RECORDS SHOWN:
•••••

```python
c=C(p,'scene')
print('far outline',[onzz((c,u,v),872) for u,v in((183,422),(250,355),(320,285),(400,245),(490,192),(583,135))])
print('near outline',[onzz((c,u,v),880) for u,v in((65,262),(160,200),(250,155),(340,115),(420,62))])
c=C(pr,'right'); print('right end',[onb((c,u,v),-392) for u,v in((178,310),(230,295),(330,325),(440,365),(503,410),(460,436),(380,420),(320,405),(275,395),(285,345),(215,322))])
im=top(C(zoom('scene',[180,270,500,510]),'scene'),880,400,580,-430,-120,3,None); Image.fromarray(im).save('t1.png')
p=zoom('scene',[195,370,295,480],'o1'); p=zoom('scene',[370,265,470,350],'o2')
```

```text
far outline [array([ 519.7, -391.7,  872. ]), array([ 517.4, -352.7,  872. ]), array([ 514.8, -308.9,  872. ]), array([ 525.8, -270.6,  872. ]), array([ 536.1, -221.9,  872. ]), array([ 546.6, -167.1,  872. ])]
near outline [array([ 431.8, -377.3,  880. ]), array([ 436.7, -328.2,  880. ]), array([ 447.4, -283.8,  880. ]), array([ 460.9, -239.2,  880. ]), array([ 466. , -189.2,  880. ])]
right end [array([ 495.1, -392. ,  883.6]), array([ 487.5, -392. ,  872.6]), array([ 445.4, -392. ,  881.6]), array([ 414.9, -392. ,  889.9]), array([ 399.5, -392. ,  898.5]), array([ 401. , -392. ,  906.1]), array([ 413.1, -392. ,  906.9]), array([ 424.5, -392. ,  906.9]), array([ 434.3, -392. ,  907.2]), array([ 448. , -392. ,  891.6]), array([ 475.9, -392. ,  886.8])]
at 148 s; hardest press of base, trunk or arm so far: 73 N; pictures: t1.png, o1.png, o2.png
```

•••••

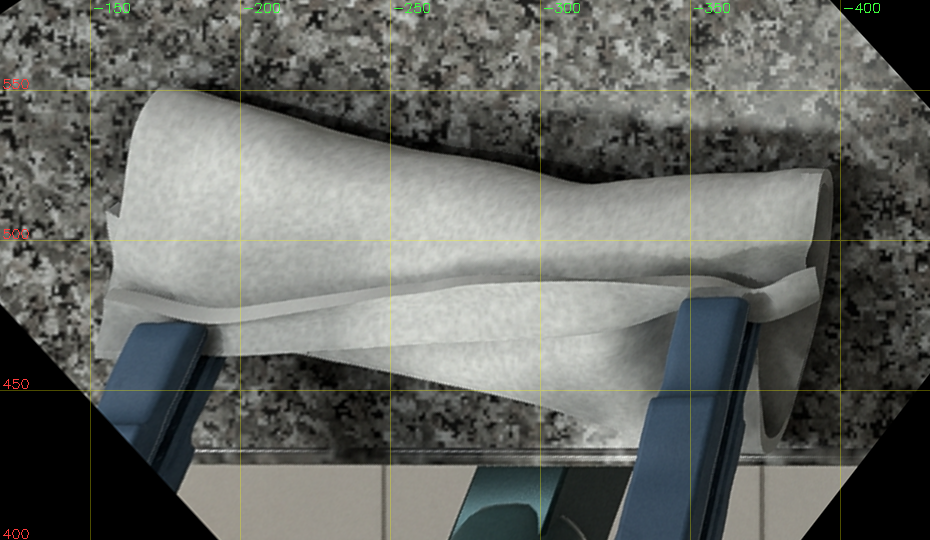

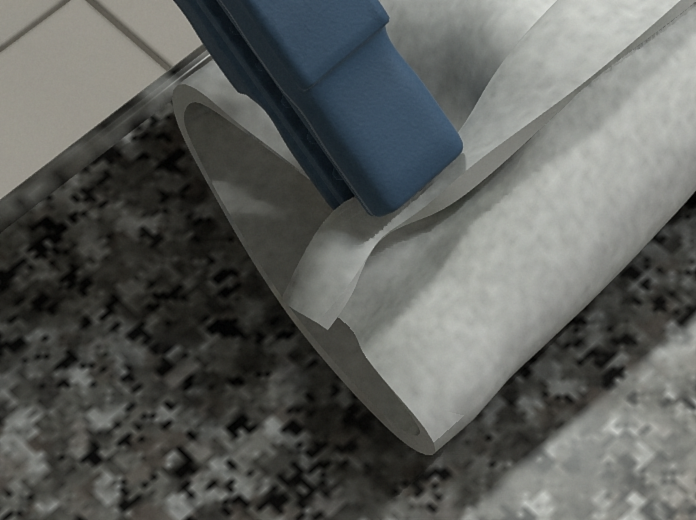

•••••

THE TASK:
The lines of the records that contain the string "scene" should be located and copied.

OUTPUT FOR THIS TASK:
c=C(p,'scene')
im=top(C(zoom('scene',[180,270,500,510]),'scene'),880,400,580,-430,-120,3,None); Image.fromarray(im).save('t1.png')
p=zoom('scene',[195,370,295,480],'o1'); p=zoom('scene',[370,265,470,350],'o2')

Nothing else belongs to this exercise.